The shoot apical meristem of angiosperms shows a highly conserved cellular architecture in which a change of cell division orientation correlates with early events of leaf initiation. However, the causal role of this altered cellular parameter in leaf formation is debatable. We have used the dynamin-like protein phragmoplastin as a tool to modify the pattern of cell division within the apical meristem. Taking a microinduction approach, we show that local alteration in cell division orientation is not sufficient to induce morphogenesis in the meristem. Surprisingly, an altered cell division pattern did lead to an altered pattern of expression of genes implicated in aspects of leaf formation. Our data identify inducible expression of phragmoplastin as a tool to manipulate cell division pattern. Furthermore, they indicate that a mechanism exists by which cells in the meristem can respond at the level of gene expression to altered parameters of cell division. These data are discussed in the context of a model linking leaf morphogenesis and differentiation.

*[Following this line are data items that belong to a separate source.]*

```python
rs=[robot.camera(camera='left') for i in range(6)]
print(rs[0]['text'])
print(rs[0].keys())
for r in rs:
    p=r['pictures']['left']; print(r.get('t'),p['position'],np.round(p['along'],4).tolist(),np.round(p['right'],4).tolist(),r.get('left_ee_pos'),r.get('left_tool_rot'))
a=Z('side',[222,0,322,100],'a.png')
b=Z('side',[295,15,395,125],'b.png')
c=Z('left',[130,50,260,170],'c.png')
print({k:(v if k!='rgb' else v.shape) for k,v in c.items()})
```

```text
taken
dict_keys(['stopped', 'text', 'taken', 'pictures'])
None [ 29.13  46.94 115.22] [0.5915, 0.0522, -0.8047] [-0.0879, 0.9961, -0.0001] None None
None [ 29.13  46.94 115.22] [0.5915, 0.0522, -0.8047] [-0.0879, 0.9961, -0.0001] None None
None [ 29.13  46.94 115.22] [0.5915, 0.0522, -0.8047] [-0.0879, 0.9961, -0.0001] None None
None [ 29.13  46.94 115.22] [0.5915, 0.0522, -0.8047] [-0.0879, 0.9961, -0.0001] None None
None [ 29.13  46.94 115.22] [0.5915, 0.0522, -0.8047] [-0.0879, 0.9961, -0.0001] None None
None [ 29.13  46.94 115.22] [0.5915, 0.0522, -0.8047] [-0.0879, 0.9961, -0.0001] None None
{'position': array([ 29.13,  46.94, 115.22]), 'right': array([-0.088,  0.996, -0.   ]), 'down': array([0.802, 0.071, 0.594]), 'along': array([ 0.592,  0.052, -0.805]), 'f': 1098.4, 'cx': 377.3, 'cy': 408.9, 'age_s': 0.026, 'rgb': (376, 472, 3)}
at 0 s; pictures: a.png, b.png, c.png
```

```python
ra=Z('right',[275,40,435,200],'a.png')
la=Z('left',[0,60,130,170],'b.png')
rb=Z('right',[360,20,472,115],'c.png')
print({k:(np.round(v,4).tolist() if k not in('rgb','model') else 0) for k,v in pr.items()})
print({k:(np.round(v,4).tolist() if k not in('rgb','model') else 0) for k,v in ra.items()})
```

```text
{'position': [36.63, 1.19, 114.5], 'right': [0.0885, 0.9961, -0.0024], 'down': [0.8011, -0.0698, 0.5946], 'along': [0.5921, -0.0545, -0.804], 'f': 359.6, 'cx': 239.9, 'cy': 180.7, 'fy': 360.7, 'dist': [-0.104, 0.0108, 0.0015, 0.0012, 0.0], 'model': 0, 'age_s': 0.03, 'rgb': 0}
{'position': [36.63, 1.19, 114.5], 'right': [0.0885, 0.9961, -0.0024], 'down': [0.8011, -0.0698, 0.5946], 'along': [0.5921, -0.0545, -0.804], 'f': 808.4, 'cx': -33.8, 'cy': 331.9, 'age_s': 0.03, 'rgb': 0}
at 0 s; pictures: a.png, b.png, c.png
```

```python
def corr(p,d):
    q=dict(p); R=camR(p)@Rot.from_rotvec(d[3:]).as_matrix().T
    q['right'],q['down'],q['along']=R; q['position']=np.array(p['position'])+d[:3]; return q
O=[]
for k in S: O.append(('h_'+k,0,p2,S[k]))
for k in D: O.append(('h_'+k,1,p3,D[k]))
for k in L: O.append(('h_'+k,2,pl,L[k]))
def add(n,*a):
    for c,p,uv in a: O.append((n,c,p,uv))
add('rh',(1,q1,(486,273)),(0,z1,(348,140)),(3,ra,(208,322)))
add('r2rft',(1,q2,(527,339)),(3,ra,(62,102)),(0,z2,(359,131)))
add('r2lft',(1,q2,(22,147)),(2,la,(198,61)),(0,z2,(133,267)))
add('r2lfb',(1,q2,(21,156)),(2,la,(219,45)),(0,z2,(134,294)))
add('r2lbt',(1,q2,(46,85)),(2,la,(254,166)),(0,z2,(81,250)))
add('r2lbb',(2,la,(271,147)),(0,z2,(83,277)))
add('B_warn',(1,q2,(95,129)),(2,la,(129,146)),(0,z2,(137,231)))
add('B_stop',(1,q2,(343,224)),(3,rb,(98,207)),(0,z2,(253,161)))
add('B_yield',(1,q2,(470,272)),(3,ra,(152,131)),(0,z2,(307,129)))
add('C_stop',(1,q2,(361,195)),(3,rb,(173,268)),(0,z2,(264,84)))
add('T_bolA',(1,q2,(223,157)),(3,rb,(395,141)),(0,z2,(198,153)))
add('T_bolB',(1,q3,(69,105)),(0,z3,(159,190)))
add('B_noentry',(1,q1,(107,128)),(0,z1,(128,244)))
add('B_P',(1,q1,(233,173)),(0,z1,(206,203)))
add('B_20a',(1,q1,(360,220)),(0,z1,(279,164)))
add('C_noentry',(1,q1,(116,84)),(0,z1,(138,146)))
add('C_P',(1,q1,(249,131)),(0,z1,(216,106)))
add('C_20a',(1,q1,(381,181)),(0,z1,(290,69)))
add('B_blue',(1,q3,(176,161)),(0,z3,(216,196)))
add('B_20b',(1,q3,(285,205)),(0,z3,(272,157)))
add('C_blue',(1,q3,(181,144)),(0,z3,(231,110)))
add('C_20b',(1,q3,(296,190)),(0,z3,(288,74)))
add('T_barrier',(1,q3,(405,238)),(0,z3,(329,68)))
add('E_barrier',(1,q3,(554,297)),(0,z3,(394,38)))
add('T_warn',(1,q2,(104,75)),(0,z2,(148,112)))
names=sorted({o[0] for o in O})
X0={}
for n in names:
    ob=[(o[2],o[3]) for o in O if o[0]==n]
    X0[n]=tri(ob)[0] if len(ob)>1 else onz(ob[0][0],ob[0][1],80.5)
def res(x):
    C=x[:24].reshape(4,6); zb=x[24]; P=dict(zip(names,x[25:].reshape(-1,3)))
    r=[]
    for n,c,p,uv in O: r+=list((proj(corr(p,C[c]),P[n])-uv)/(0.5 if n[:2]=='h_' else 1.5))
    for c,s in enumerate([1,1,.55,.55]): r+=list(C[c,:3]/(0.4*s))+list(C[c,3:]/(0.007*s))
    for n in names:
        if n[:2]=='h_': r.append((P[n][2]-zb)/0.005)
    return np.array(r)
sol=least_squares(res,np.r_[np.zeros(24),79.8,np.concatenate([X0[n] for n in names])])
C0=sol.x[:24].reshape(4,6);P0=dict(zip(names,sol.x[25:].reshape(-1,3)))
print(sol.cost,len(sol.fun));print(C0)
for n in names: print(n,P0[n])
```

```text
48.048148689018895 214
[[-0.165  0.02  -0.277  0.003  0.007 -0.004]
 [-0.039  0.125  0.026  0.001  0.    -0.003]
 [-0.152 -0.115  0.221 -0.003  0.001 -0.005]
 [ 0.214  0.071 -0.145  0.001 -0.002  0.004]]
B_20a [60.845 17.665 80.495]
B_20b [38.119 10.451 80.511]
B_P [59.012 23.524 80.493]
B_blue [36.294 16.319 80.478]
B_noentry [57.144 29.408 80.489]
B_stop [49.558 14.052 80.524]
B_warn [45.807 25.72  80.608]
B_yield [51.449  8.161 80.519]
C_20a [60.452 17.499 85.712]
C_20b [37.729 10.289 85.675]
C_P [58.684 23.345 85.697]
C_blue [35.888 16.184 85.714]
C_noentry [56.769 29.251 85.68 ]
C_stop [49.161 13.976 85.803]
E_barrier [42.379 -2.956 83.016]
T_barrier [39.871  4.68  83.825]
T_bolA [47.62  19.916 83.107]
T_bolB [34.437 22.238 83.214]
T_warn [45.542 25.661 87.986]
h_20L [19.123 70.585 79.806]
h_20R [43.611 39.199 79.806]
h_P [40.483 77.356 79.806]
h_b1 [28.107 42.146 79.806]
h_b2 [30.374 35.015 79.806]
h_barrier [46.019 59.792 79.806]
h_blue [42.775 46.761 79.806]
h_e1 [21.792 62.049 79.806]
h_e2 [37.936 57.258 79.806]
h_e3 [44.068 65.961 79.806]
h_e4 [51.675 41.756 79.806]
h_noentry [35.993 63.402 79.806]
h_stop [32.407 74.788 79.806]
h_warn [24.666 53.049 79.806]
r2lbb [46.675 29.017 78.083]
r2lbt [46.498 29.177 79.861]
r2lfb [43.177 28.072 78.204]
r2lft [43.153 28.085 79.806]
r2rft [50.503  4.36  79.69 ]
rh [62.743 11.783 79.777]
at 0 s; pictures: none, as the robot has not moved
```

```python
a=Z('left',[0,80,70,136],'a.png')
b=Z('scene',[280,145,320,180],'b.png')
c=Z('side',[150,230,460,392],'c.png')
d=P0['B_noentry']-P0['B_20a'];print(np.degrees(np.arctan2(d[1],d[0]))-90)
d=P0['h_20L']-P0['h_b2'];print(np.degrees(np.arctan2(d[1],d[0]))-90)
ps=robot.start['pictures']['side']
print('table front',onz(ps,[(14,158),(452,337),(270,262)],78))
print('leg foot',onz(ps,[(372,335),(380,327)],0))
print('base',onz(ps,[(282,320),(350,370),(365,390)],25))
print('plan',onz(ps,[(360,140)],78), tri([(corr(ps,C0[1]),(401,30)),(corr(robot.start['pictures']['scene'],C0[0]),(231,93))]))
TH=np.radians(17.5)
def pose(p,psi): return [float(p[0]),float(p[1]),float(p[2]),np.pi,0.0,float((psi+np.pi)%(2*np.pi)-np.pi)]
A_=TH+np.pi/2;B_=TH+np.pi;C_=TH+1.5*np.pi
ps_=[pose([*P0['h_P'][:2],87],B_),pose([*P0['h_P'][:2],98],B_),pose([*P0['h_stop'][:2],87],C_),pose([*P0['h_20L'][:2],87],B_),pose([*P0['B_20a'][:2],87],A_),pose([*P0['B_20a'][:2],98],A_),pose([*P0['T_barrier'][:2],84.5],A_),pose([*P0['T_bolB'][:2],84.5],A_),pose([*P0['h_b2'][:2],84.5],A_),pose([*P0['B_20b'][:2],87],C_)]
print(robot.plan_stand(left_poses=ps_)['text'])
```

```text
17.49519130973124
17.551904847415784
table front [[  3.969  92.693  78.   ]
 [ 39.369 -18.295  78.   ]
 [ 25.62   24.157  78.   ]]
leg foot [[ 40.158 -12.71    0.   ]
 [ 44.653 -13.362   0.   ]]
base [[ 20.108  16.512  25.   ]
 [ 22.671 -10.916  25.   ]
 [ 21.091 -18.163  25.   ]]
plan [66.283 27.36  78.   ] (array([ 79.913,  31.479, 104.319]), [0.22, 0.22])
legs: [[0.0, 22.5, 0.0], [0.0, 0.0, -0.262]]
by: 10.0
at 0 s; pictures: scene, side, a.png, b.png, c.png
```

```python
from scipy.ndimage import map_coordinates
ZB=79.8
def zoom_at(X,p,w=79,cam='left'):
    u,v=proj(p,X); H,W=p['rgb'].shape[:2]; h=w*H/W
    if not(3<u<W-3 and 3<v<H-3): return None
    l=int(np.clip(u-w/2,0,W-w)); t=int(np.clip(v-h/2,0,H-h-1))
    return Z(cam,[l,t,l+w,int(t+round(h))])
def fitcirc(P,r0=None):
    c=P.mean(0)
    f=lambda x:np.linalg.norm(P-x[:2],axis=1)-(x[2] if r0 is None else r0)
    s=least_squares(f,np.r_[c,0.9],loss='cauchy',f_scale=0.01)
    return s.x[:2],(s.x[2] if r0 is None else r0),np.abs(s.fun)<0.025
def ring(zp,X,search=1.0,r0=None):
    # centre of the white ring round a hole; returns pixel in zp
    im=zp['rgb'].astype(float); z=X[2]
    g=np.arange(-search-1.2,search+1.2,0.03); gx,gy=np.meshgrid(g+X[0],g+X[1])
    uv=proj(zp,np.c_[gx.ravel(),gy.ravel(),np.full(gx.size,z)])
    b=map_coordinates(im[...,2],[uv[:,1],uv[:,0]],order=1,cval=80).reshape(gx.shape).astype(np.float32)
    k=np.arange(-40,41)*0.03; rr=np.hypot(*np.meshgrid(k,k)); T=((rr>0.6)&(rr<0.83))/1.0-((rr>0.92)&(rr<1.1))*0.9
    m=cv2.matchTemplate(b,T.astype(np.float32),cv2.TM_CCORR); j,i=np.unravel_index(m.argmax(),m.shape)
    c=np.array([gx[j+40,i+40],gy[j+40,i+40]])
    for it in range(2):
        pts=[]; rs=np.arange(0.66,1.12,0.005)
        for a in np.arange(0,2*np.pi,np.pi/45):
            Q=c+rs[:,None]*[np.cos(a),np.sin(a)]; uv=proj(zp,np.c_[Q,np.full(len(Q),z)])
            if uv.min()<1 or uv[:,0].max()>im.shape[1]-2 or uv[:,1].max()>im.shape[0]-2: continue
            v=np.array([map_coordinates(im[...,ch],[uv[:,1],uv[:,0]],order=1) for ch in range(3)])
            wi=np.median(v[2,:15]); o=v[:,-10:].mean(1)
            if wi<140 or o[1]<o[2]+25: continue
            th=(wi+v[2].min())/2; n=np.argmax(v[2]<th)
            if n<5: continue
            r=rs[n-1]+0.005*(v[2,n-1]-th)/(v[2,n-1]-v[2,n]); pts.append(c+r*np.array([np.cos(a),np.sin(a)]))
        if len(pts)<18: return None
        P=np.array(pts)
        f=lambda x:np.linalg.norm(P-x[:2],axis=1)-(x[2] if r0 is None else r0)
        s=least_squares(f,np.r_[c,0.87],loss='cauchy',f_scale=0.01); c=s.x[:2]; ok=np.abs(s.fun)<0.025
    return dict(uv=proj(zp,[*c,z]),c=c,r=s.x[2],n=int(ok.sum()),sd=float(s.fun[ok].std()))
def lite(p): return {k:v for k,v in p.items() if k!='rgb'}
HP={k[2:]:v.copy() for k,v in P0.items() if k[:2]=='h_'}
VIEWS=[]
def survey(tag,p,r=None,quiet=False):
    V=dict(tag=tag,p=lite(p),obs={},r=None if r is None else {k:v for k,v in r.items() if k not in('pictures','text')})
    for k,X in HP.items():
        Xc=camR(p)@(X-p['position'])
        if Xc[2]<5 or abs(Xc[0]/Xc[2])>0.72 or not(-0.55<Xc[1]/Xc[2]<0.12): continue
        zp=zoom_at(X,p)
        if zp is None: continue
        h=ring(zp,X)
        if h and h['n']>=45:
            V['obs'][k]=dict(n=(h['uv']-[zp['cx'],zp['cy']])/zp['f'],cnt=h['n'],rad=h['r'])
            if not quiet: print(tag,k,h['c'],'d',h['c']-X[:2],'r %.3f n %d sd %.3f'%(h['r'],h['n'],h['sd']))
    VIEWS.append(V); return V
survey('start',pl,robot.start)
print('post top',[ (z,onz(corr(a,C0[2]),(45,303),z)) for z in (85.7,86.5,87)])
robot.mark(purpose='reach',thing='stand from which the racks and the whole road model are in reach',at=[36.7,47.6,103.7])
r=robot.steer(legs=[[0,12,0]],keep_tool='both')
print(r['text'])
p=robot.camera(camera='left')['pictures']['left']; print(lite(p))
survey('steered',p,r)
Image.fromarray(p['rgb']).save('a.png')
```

Manipulation of leaf shape by modulation of cell division.

The role of cell division as a causal element in plant morphogenesis is debatable, with accumulating evidence supporting the action of cell division-independent mechanisms. To directly test the morphogenic function of cell division, we have utilised a microinduction technique to locally and transiently manipulate the expression in transgenic plants of two genes encoding putative effectors of the cell cycle, a tobacco A-type cyclin and a yeast cdc25. The results show that local expression of these genes leads to modulation of cell division patterns. Moreover, whereas altered cell division in the apical meristem had no influence on organogenesis, local induction of cell proliferation on the flanks of young leaf primordia led to a dramatic change in lamina development and, thus, leaf shape. These data indicate that the role of cell division in plant morphogenesis is context dependent and identify cell division in the leaf primordium as a potential target for factors regulating leaf shape.